После прошлых его подобных сновидений в лесу, на ступнях старика было замечено много хвойных иголок, каких-то сухих листьев, травы, ну и мелких порезов. Тогда ему был дан в шутку совет: обувать в такие походы резиновые сапоги. Но, порой, было не до шуток вовсе. Парень не быстро привык ко всем необычностям. Поначалу было жутко, но теперь стало привычнее.

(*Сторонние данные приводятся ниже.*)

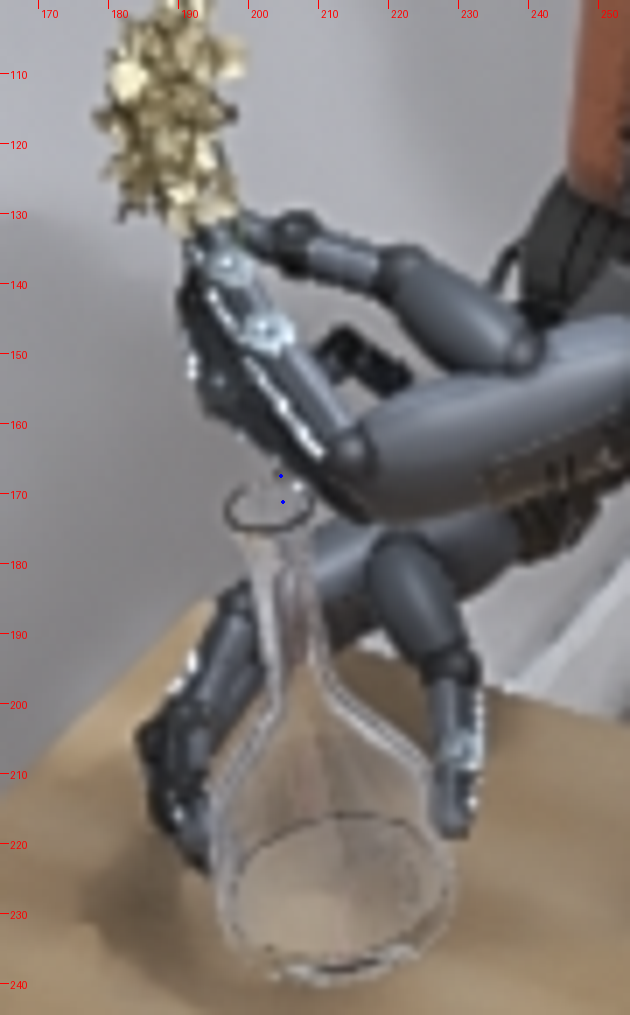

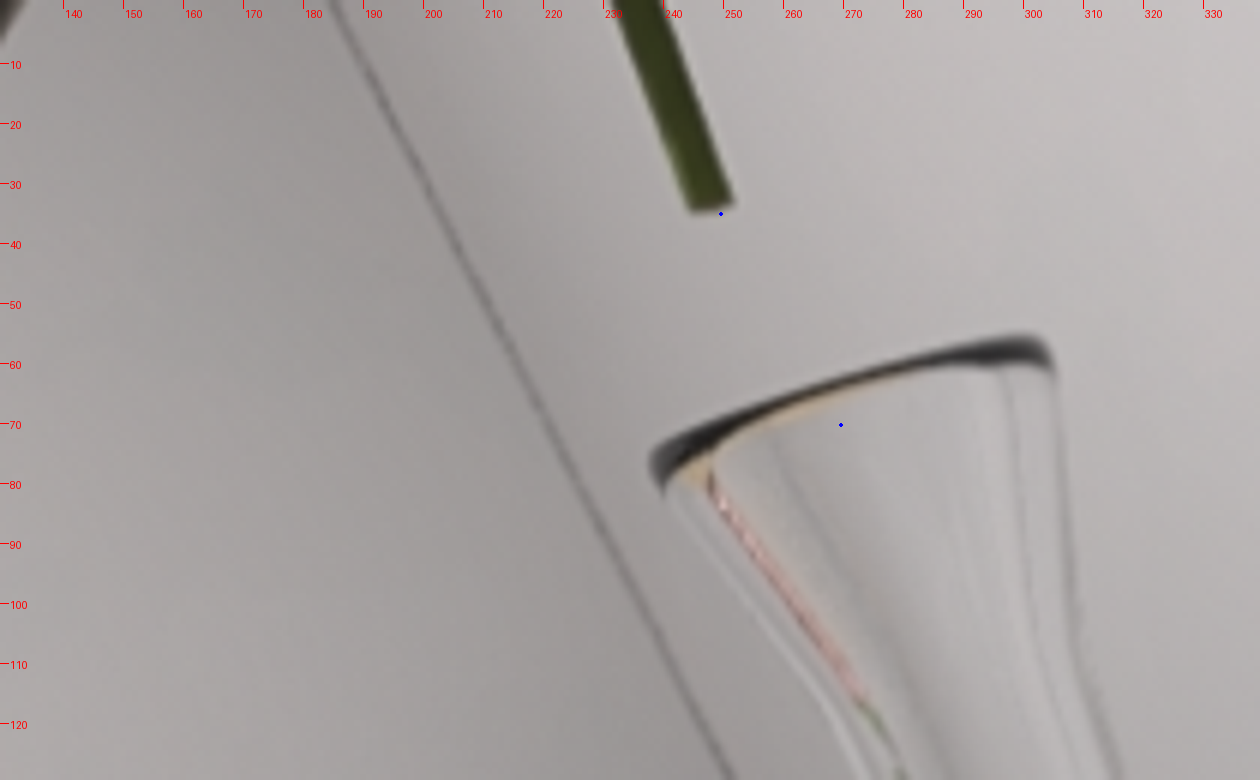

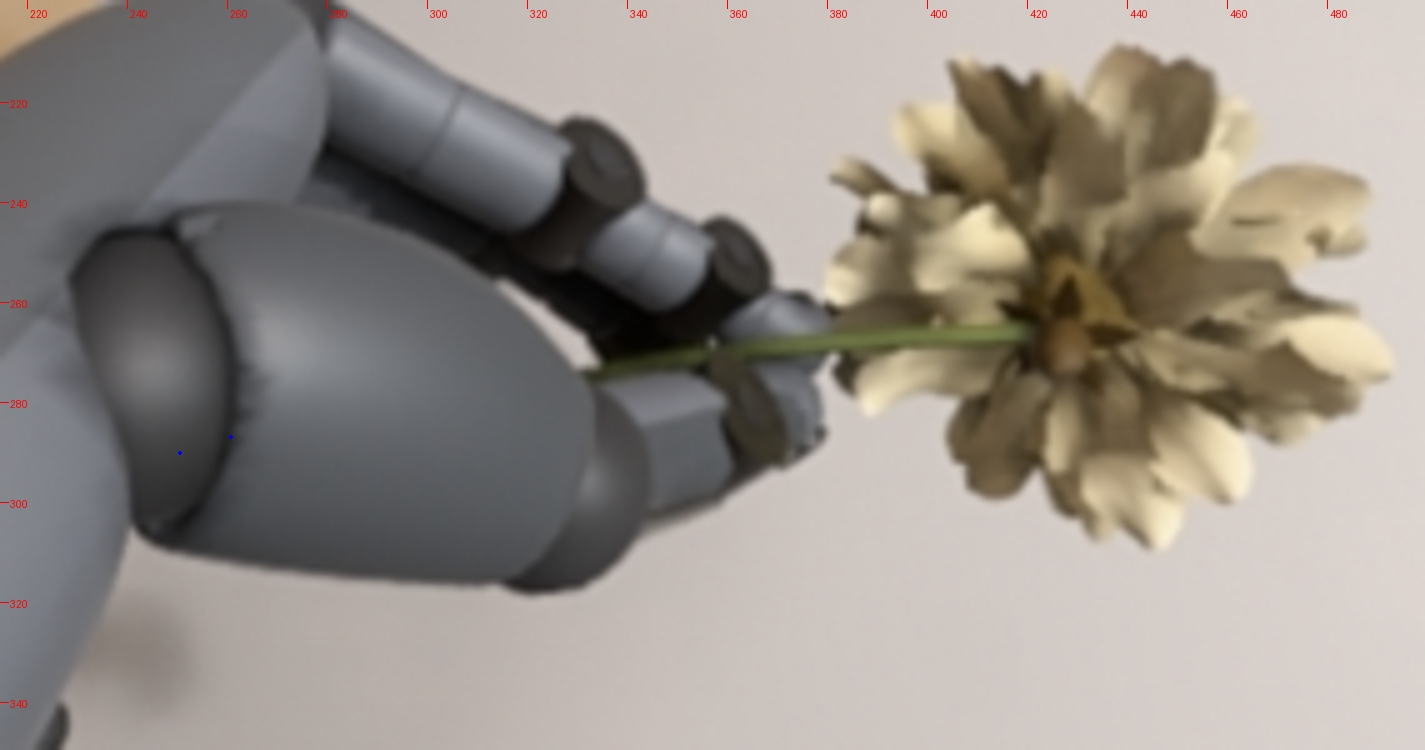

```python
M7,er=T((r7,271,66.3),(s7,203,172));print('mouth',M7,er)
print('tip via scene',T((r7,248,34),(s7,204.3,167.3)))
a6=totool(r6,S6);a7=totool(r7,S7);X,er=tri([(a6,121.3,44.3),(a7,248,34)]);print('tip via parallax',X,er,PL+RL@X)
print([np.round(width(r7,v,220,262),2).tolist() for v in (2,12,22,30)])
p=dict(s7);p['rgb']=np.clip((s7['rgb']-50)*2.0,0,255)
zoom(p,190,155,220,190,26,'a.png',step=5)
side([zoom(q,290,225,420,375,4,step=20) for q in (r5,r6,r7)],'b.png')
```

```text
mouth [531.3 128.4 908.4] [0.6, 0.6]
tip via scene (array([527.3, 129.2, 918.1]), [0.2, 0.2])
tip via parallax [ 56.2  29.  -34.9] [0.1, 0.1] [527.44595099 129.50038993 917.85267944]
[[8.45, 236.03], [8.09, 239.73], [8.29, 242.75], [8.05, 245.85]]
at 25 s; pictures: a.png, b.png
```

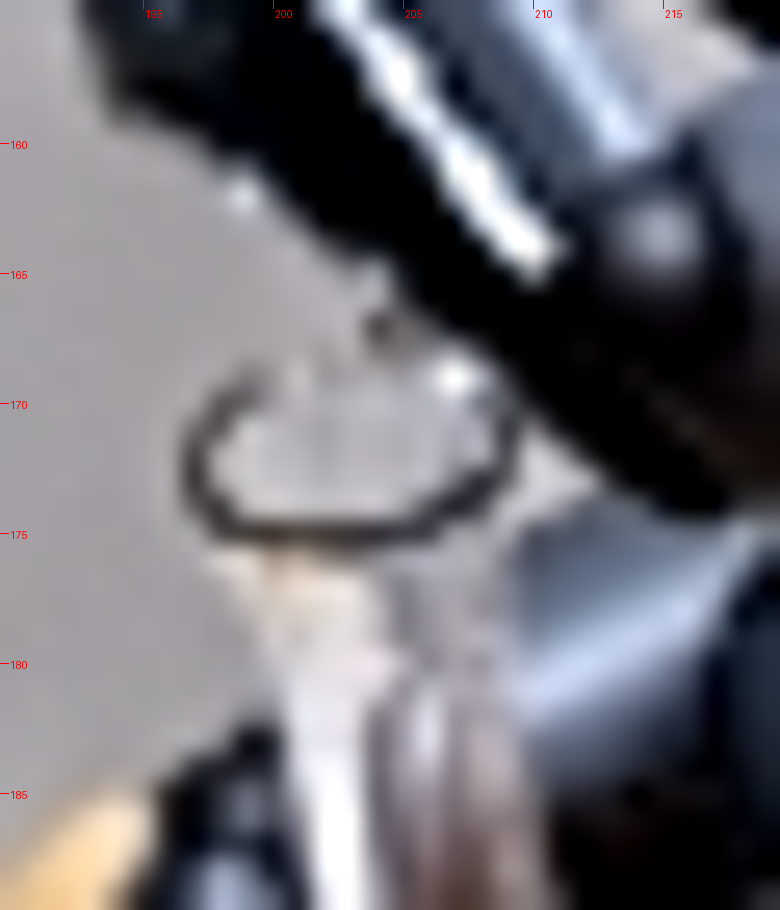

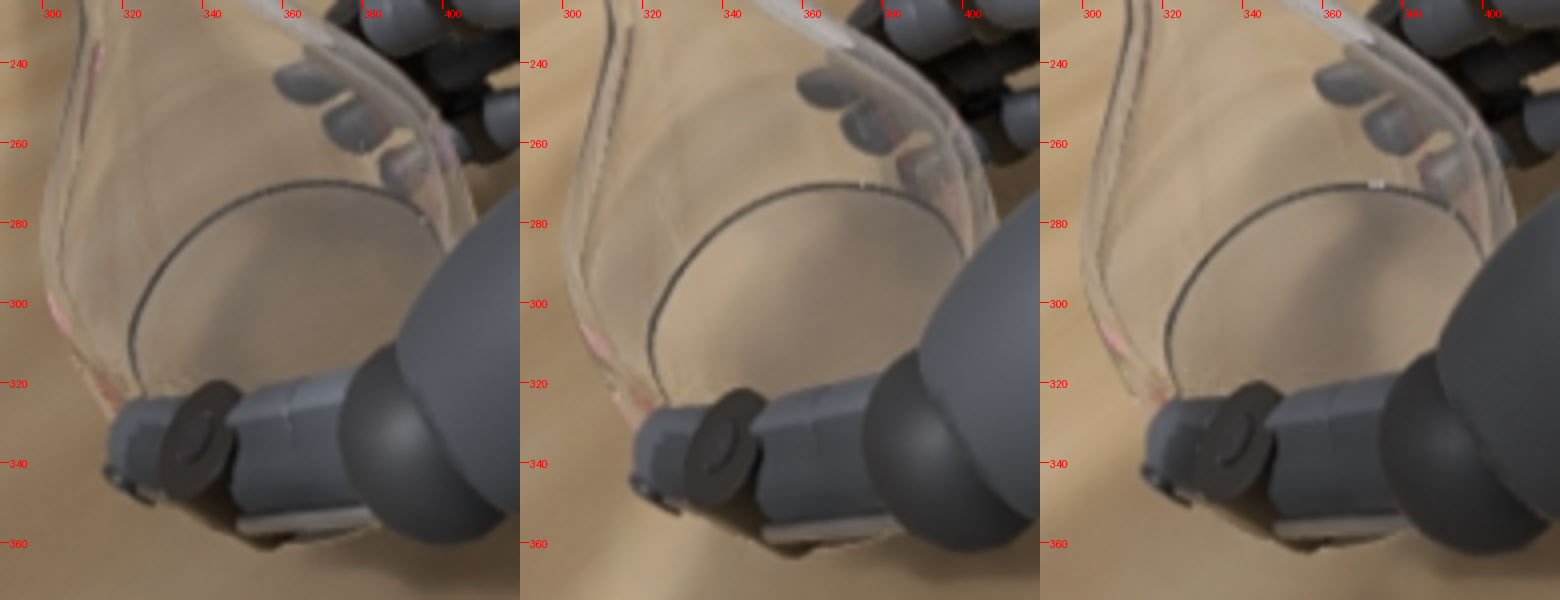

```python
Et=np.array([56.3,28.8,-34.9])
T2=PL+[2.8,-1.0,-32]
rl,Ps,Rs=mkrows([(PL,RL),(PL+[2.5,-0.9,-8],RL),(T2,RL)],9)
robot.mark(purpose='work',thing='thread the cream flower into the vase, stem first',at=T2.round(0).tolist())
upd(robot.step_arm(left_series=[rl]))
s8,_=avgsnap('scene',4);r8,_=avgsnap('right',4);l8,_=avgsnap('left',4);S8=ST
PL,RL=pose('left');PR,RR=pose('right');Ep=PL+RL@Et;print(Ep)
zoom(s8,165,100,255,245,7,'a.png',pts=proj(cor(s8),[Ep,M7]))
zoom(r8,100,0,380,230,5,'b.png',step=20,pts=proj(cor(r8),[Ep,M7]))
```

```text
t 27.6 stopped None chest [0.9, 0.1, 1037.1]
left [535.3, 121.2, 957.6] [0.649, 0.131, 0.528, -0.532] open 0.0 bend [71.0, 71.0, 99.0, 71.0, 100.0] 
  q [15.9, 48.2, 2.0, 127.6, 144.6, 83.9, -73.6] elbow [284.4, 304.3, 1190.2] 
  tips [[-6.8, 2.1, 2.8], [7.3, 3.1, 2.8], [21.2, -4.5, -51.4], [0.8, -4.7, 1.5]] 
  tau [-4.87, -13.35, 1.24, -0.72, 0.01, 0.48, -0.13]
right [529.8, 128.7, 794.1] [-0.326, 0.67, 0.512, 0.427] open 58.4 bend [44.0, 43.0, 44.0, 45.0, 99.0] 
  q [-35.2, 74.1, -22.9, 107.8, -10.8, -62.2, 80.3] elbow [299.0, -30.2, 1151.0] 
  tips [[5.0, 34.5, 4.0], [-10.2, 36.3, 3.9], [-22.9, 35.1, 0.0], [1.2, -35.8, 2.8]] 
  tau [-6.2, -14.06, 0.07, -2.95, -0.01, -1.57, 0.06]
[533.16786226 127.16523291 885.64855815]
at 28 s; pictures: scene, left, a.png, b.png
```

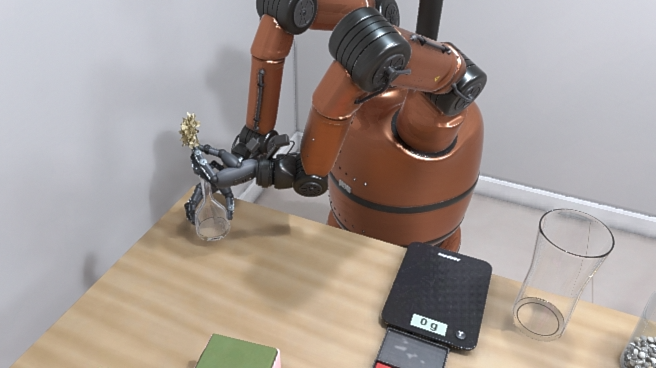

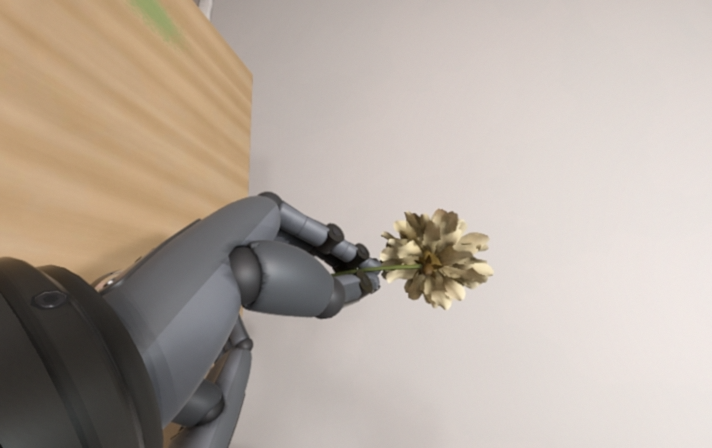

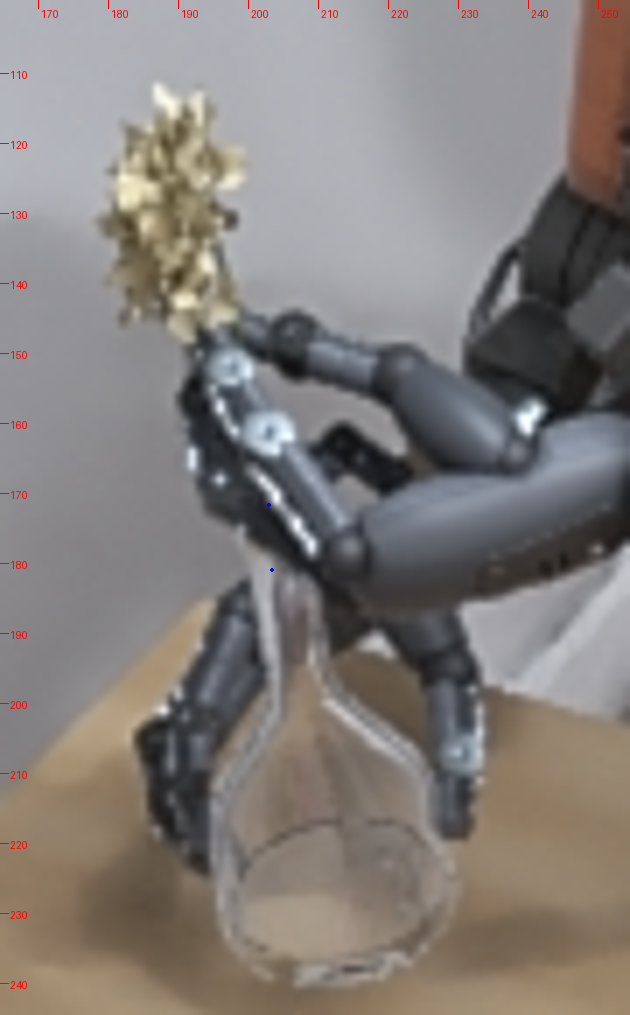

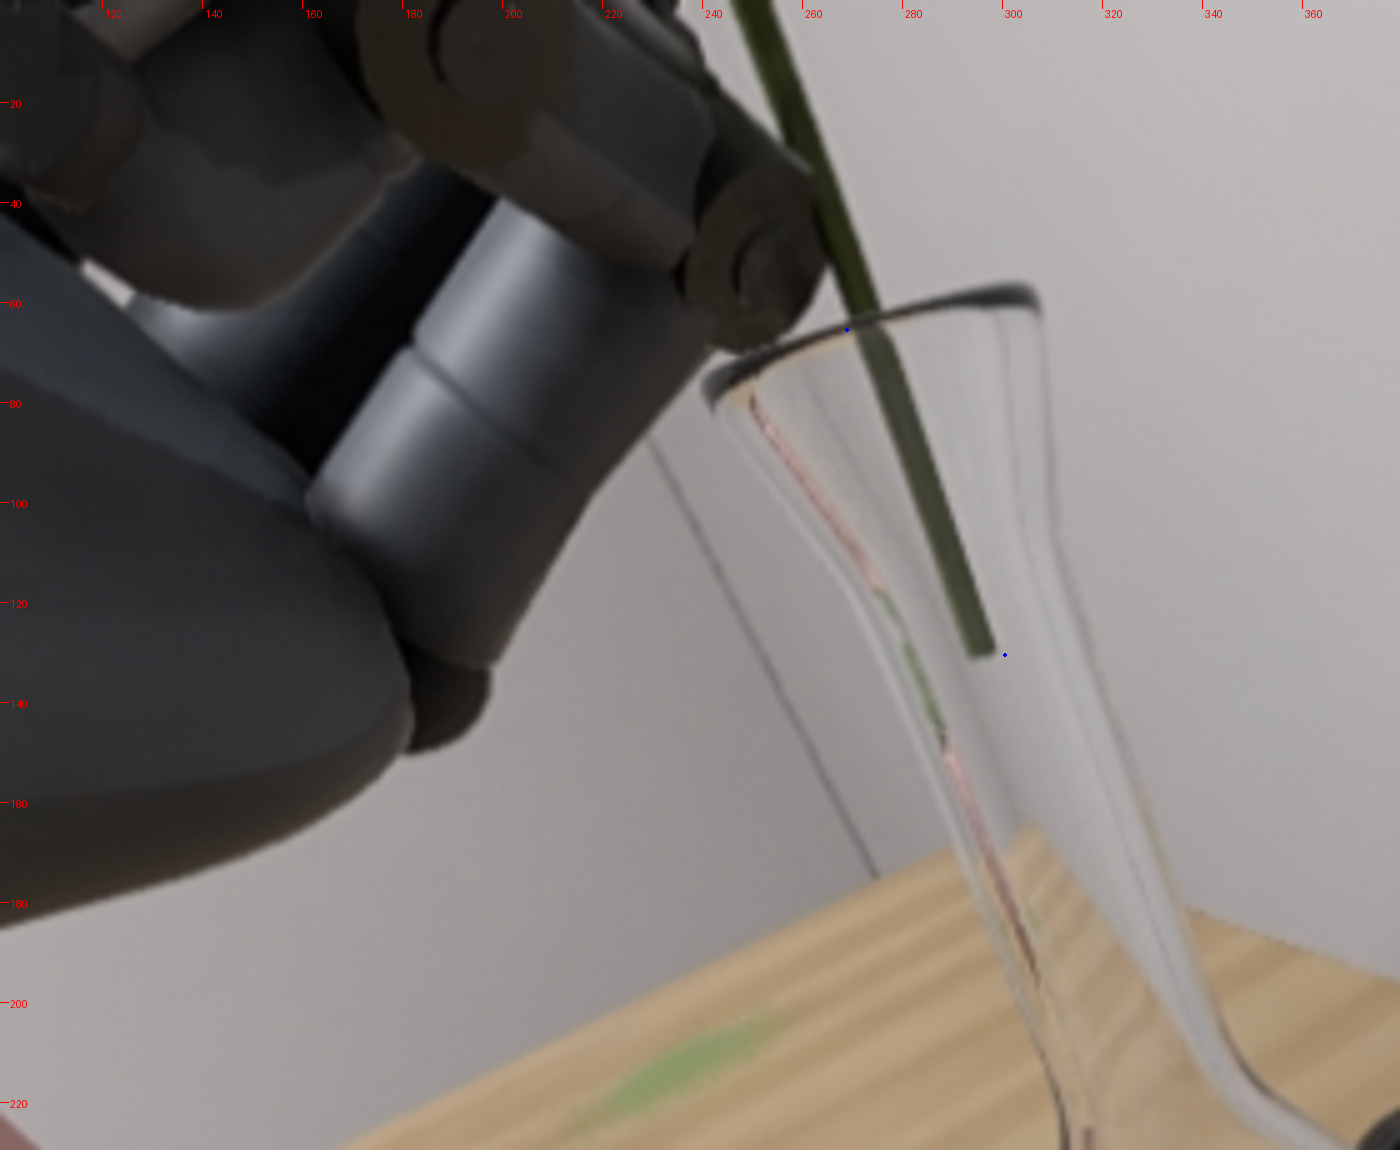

– Там сегодня холодно что-то, – пожаловался дед. – Солнца не было. И деревья такие уже, знаешь, такие неприветливые, жёсткие… не пойду туда больше. По полю бродить лучше. Значительно. И теплее. Так… а солнца там, вроде, никогда и не было…

Дед нёс свою ахинею, а парень поддерживал разговор:

– Конечно, холодно! На улице-то снег скоро выпадет! А твоими жёсткими деревьями оказались две табуретки и чуть не опрокинутый стол!

Парень всё пытался шутить, но ему давно было невесело. И слишком часто ему было попросту страшно. Но он гнал от себя страх своими методами. Видно, с таким же успехом он прогнал из своей жизни и удачу.

– Снег? – искренне удивился дед. – Не было там никакого снега…

На ступнях деда опять была грязь. Немного, но всё же. Сухая земля, одна высохшая травинка. Дом был закрыт, а вокруг дома сырость, лужи. Вот где его черти носили?

Парень одел деда теплее, открыл форточку, побрызгал освежителем воздуха.

Дед сказал:

– Какой неестественный запах у этого дихлофоса! А вот в лесу такой приятный, пряный запах… там хвоей пахнет, прелой листвой…

– Ладно, в следующий раз куплю хвойный освежитель, – сказал молодой человек. – Что есть-то будем?

Есть ему расхотелось, как только он переступил порог этого дома. Но деда надо накормить. Должна придти сельская врачиха, чтобы проведать пенсионера, выписать ещё лекарств и уйти, ничего толкового не сказав. Как всегда. Сколько ещё дед протянет? Лет-то ему уже много, а он чувствует себя очень даже хорошо. Вот, гуляет…

– Почитай мне сначала газеты! – велел дед.

Парень открыл свою сумку, достал несколько газет, купленных вчера на вокзале, и стал читать.

Дед не всегда хотел слушать радио, а телевизор он разбил ещё позапрошлым летом во время своих ночных странствий. Потом как-то поведал о том, что ему неприятно знать, что есть такие вещи, которых он не может увидеть. Что-то злой он был в то время, и слишком часто бродил во сне. А теперь вновь осеннее обострение, новые ночные путешествия, перемена настроения и всё такое – как констатировала это врачиха.

Она здесь не так давно, до неё тут один мужик ходил, опойного вида, ему вообще всё до фонаря было. А эта только удивляется, какой у старика заботливый внук, что может так с ним нянчиться. Феномен ночных хождений парализованного деда её удивлял не меньше, поэтому она достаточно часто приходила навестить уникального пациента. Но по манерам она так и сформировалась в сознании парня врачихой, хотя это была единственная девушка, с которой он общался последние пару лет.